Se siamo nell’economia della conoscenza, il knowledge management dovrebbe essere un elemento cruciale di ogni strategia aziendale. Dovrebbe estendersi dalla progettazione del sistema informativo alla gestione delle risorse umane, dall’investimento in ricerca all’informazione interna, dall’architettura degli spazi di lavoro al metodo con il quale si cerca e sostiene l’innovazione.
Dovrebbe, in realtà, essere un’altro modo per parlare di strategia aziendale. Perché se nell’epoca post-industriale il prezzo riesce a mantenersi superiore al costo, di solito, soprattutto grazie al suo contenuto immateriale, di immagine, informazione, ricerca, design, e così via, allora la generazione di valore e l’investimento in conoscenza dovrebbero essere concetti molto collegati.
Eppure, la nozione di conoscenza sembra sfuggire alla misurazione.

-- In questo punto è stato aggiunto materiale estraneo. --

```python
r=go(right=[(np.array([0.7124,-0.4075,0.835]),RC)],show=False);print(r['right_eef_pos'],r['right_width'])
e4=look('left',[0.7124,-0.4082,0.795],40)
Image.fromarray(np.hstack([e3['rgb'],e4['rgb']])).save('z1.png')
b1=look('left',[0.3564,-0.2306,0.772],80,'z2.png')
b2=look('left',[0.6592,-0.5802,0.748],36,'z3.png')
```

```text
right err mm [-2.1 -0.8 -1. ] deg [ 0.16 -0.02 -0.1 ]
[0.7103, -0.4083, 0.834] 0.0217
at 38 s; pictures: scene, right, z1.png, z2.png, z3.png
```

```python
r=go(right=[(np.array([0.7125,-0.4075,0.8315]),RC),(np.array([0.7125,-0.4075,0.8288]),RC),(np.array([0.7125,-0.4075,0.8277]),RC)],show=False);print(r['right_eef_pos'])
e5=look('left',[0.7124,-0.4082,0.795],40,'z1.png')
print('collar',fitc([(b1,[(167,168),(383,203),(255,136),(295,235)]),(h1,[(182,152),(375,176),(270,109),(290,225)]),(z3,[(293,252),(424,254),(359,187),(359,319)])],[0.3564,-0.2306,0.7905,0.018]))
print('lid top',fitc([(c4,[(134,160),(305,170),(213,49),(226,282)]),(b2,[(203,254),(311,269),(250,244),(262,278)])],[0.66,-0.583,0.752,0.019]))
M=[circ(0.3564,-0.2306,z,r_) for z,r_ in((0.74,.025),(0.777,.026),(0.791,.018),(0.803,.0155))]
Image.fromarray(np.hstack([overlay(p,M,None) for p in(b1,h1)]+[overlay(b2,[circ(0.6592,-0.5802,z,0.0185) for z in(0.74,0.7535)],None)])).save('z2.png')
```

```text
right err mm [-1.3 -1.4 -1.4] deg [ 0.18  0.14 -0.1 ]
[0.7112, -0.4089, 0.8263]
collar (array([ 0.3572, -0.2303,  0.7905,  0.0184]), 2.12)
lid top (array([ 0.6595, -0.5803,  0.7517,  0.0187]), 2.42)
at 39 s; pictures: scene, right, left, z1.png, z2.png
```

Alberto de Toni e Andrea Fornasier, dell’università di Udine, in un testo pubblicato dal Gruppo 24 Ore intitolato appunto "Knowledge management", ammettono che la risposta alla domanda "quanto vale la conoscenza" è in un punto imprecisato tra il "tutto" e il "niente". Forse anche perché la conoscenza non è una materia adatta a un trattamento lineare, come il bilancio.
In un approccio corretto, basato sulla teoria della complessità, si tenta piuttosto di disegnare una mappa. De Toni e Fornasier, in effetti, percorrono i contesti filosofici e storici, intellettuali e pratici, nei quali si trova un punto di vista sulla nozione di conoscenza. Ne emerge, appunto, una mappa che riesce a offrire un’immagine densa e larga della conoscenza aziendale, tale da dimostrarne la strategicità. La storia dell’azienda ne è segnata in modo indelebile.
E sebbene sia assurdo immaginare il modello di gestione della conoscenza adatto a ogni azienda, è certo che senza investimento in conoscenza l’azienda rinuncia alla sua storia. Dunque al suo futuro.